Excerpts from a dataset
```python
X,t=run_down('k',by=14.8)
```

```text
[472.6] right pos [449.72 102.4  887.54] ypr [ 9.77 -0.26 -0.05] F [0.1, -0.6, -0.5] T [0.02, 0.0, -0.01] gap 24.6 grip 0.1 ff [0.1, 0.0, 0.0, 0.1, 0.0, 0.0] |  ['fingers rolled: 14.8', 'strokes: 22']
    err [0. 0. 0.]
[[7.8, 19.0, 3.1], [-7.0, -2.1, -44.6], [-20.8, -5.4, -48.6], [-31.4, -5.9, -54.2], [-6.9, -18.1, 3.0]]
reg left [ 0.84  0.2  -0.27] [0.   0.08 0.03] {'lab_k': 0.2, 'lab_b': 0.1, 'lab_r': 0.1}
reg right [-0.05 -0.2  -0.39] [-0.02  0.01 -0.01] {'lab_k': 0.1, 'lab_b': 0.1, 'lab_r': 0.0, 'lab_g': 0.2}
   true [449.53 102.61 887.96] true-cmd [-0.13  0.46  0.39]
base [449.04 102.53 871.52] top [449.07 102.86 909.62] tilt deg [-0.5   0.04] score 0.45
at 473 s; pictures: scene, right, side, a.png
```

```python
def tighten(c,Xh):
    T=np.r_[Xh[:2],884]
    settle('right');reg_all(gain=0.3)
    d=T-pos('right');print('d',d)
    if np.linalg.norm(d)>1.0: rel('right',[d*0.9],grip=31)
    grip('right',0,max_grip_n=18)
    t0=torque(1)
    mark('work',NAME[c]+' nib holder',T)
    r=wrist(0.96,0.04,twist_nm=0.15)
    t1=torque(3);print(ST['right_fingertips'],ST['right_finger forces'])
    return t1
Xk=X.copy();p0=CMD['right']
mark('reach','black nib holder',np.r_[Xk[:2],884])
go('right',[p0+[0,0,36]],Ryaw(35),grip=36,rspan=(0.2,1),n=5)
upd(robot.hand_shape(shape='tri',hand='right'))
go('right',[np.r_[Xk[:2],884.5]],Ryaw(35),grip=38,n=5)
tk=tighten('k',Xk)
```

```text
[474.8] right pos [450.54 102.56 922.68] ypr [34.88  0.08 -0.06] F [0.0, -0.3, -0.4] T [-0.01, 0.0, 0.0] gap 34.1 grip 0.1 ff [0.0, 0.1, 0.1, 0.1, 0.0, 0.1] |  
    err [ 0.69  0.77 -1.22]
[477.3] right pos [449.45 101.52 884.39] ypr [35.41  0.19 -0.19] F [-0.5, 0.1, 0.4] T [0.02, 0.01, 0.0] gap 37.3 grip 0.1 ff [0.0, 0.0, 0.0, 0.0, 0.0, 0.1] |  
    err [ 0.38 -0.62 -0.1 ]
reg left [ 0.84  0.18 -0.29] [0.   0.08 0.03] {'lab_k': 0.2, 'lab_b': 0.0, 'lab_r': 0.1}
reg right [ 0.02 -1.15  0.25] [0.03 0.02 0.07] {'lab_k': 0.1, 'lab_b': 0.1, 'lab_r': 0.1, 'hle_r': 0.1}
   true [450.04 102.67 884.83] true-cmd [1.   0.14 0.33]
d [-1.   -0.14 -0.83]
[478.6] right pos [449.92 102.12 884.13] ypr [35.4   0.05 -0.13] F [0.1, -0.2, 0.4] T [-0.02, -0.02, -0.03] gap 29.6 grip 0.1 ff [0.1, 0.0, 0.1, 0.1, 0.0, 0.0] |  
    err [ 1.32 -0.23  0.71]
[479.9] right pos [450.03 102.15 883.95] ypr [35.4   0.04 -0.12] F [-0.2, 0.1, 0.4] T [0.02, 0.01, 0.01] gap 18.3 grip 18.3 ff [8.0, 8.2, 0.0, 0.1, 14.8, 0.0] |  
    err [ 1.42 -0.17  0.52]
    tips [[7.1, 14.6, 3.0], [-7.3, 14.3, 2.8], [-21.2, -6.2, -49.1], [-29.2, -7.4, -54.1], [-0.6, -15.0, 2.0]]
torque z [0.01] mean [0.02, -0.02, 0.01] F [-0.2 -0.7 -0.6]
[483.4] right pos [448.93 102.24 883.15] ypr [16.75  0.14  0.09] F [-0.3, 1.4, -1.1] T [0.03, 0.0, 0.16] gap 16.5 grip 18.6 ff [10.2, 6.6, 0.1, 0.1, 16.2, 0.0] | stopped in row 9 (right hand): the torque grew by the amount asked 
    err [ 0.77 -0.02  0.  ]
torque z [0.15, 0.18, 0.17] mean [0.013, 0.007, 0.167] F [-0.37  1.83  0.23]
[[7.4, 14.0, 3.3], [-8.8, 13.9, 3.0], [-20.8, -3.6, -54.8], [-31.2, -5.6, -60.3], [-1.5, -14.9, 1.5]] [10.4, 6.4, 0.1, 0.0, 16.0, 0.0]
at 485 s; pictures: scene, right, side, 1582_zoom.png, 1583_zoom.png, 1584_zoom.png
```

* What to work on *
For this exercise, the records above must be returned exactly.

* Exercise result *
```python
X,t=run_down('k',by=14.8)
```

```text
[472.6] right pos [449.72 102.4  887.54] ypr [ 9.77 -0.26 -0.05] F [0.1, -0.6, -0.5] T [0.02, 0.0, -0.01] gap 24.6 grip 0.1 ff [0.1, 0.0, 0.0, 0.1, 0.0, 0.0] |  ['fingers rolled: 14.8', 'strokes: 22']
    err [0. 0. 0.]
[[7.8, 19.0, 3.1], [-7.0, -2.1, -44.6], [-20.8, -5.4, -48.6], [-31.4, -5.9, -54.2], [-6.9, -18.1, 3.0]]
reg left [ 0.84  0.2  -0.27] [0.   0.08 0.03] {'lab_k': 0.2, 'lab_b': 0.1, 'lab_r': 0.1}
reg right [-0.05 -0.2  -0.39] [-0.02  0.01 -0.01] {'lab_k': 0.1, 'lab_b': 0.1, 'lab_r': 0.0, 'lab_g': 0.2}
   true [449.53 102.61 887.96] true-cmd [-0.13  0.46  0.39]
base [449.04 102.53 871.52] top [449.07 102.86 909.62] tilt deg [-0.5   0.04] score 0.45
at 473 s; pictures: scene, right, side, a.png
```

```python
def tighten(c,Xh):
    T=np.r_[Xh[:2],884]
    settle('right');reg_all(gain=0.3)
    d=T-pos('right');print('d',d)
    if np.linalg.norm(d)>1.0: rel('right',[d*0.9],grip=31)
    grip('right',0,max_grip_n=18)
    t0=torque(1)
    mark('work',NAME[c]+' nib holder',T)
    r=wrist(0.96,0.04,twist_nm=0.15)
    t1=torque(3);print(ST['right_fingertips'],ST['right_finger forces'])
    return t1
Xk=X.copy();p0=CMD['right']
mark('reach','black nib holder',np.r_[Xk[:2],884])
go('right',[p0+[0,0,36]],Ryaw(35),grip=36,rspan=(0.2,1),n=5)
upd(robot.hand_shape(shape='tri',hand='right'))
go('right',[np.r_[Xk[:2],884.5]],Ryaw(35),grip=38,n=5)
tk=tighten('k',Xk)
```

```text
[474.8] right pos [450.54 102.56 922.68] ypr [34.88  0.08 -0.06] F [0.0, -0.3, -0.4] T [-0.01, 0.0, 0.0] gap 34.1 grip 0.1 ff [0.0, 0.1, 0.1, 0.1, 0.0, 0.1] |  
    err [ 0.69  0.77 -1.22]
[477.3] right pos [449.45 101.52 884.39] ypr [35.41  0.19 -0.19] F [-0.5, 0.1, 0.4] T [0.02, 0.01, 0.0] gap 37.3 grip 0.1 ff [0.0, 0.0, 0.0, 0.0, 0.0, 0.1] |  
    err [ 0.38 -0.62 -0.1 ]
reg left [ 0.84  0.18 -0.29] [0.   0.08 0.03] {'lab_k': 0.2, 'lab_b': 0.0, 'lab_r': 0.1}
reg right [ 0.02 -1.15  0.25] [0.03 0.02 0.07] {'lab_k': 0.1, 'lab_b': 0.1, 'lab_r': 0.1, 'hle_r': 0.1}
   true [450.04 102.67 884.83] true-cmd [1.   0.14 0.33]
d [-1.   -0.14 -0.83]
[478.6] right pos [449.92 102.12 884.13] ypr [35.4   0.05 -0.13] F [0.1, -0.2, 0.4] T [-0.02, -0.02, -0.03] gap 29.6 grip 0.1 ff [0.1, 0.0, 0.1, 0.1, 0.0, 0.0] |  
    err [ 1.32 -0.23  0.71]
[479.9] right pos [450.03 102.15 883.95] ypr [35.4   0.04 -0.12] F [-0.2, 0.1, 0.4] T [0.02, 0.01, 0.01] gap 18.3 grip 18.3 ff [8.0, 8.2, 0.0, 0.1, 14.8, 0.0] |  
    err [ 1.42 -0.17  0.52]
    tips [[7.1, 14.6, 3.0], [-7.3, 14.3, 2.8], [-21.2, -6.2, -49.1], [-29.2, -7.4, -54.1], [-0.6, -15.0, 2.0]]
torque z [0.01] mean [0.02, -0.02, 0.01] F [-0.2 -0.7 -0.6]
[483.4] right pos [448.93 102.24 883.15] ypr [16.75  0.14  0.09] F [-0.3, 1.4, -1.1] T [0.03, 0.0, 0.16] gap 16.5 grip 18.6 ff [10.2, 6.6, 0.1, 0.1, 16.2, 0.0] | stopped in row 9 (right hand): the torque grew by the amount asked 
    err [ 0.77 -0.02  0.  ]
torque z [0.15, 0.18, 0.17] mean [0.013, 0.007, 0.167] F [-0.37  1.83  0.23]
[[7.4, 14.0, 3.3], [-8.8, 13.9, 3.0], [-20.8, -3.6, -54.8], [-31.2, -5.6, -60.3], [-1.5, -14.9, 1.5]] [10.4, 6.4, 0.1, 0.0, 16.0, 0.0]
at 485 s; pictures: scene, right, side, 1582_zoom.png, 1583_zoom.png, 1584_zoom.png
```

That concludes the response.